It terminates and returns the right answer! Even though our earlier stack trace
of folding makes it appear like we iterate all the way to the end of the input
list, this is not the case for our folding function. Since the folding function
doesn't use `acc` when `x == 5`, Haskell won't evaluate the recursive fold
further [3].

The same trick will *not* work with `foldl`, since `foldl` is not lazy in
its second argument. Because of this, Haskell programmers are usually pointed to
`foldl'`, the *eager* version of `foldl`, as the better option. `foldl'`
evaluates its arguments eagerly, meaning that:

- It won't support infinite sequences (but neither does
`foldl`!) - It's significantly more efficient than
`foldl`because it can be easily turned into a loop (note that the recursion in`foldl`is a tail call, and the eager`foldl'`doesn't have to build a thunk of increasing size due to laziness in the first argument).

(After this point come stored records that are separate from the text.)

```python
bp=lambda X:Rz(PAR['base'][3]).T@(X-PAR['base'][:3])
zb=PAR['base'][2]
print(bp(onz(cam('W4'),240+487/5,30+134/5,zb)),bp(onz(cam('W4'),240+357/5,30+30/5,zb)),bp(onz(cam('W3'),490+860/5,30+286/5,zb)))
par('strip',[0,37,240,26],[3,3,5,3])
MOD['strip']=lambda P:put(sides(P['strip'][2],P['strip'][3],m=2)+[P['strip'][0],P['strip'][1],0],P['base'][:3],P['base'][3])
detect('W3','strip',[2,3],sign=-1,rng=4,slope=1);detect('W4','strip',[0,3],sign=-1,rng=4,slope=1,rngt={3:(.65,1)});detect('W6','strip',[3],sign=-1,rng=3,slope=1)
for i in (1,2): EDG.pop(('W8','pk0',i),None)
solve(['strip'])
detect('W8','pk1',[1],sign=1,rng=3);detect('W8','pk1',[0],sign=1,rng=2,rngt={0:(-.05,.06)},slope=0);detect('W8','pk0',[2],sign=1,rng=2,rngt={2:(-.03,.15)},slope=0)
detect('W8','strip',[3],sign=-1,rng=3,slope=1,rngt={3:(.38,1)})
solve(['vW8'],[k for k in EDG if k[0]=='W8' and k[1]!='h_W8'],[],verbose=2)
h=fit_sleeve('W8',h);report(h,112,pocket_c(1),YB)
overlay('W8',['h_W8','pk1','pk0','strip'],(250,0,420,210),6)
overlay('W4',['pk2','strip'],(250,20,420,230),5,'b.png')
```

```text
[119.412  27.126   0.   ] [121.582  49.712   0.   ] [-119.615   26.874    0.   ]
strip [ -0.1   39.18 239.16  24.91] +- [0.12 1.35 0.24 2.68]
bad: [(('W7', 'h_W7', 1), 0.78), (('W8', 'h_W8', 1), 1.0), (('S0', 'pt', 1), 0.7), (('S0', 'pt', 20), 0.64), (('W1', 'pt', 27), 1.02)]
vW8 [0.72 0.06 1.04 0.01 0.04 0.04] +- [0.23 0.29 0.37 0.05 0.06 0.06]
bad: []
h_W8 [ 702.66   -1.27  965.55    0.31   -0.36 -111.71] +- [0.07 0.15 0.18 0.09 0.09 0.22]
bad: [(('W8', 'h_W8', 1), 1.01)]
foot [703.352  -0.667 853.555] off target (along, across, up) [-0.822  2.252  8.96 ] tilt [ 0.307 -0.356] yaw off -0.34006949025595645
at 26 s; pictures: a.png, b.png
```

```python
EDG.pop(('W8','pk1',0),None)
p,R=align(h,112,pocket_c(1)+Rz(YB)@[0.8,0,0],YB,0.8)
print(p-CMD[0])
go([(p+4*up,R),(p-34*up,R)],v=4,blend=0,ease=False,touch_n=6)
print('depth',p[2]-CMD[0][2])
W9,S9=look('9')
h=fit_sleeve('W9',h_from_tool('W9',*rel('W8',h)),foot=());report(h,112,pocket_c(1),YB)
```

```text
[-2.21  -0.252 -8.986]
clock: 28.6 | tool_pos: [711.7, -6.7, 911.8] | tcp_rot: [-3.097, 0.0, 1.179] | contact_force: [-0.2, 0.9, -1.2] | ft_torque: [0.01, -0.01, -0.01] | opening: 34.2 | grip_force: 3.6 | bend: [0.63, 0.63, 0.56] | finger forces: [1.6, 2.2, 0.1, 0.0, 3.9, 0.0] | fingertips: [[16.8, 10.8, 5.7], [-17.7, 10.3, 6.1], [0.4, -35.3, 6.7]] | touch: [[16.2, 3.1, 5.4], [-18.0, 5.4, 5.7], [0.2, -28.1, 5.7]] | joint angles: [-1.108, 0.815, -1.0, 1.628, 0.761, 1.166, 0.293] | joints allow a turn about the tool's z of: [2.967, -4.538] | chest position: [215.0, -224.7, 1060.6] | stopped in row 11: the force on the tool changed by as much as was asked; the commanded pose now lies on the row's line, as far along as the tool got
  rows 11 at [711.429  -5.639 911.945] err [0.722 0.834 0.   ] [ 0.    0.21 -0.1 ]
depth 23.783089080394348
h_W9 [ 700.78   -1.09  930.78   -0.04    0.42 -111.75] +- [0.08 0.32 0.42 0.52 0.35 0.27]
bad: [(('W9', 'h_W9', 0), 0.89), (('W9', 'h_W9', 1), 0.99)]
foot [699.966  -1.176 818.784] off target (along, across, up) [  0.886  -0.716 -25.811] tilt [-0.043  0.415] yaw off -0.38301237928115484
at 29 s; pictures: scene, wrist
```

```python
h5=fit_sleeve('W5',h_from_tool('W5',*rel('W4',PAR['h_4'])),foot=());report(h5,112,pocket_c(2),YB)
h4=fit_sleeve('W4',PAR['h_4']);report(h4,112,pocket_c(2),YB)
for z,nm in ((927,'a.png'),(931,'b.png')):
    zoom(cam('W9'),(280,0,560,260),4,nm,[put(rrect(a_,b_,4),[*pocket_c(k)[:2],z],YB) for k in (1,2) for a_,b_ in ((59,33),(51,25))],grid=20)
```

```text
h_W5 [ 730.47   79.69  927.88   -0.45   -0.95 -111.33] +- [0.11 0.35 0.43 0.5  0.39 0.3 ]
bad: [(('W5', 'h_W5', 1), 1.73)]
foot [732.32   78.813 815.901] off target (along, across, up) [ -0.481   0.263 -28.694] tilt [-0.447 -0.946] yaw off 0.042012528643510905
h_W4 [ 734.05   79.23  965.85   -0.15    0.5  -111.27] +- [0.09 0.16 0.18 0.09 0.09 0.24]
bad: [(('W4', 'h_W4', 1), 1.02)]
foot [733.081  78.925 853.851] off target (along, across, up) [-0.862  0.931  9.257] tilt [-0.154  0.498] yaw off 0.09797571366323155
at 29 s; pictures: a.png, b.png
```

There is also an eager version of the right fold - `foldr'`, which can be more
efficient than `foldr` in some cases; it's not in `Prelude` but can be
imported from `Data.Foldable` [4].

## Folding vs. reducing

Our earlier discussion of folds may have reminded you of the `reduce` built-in
function, which seems to be doing something similar. In fact, Python's
`reduce` implements the left fold where the first element in the sequence is
used as the zero value. One nice property of `reduce` is that it doesn't
require an explicit zero value (though it does support it via an optional
parameter - this can be useful when the sequence is empty, for example).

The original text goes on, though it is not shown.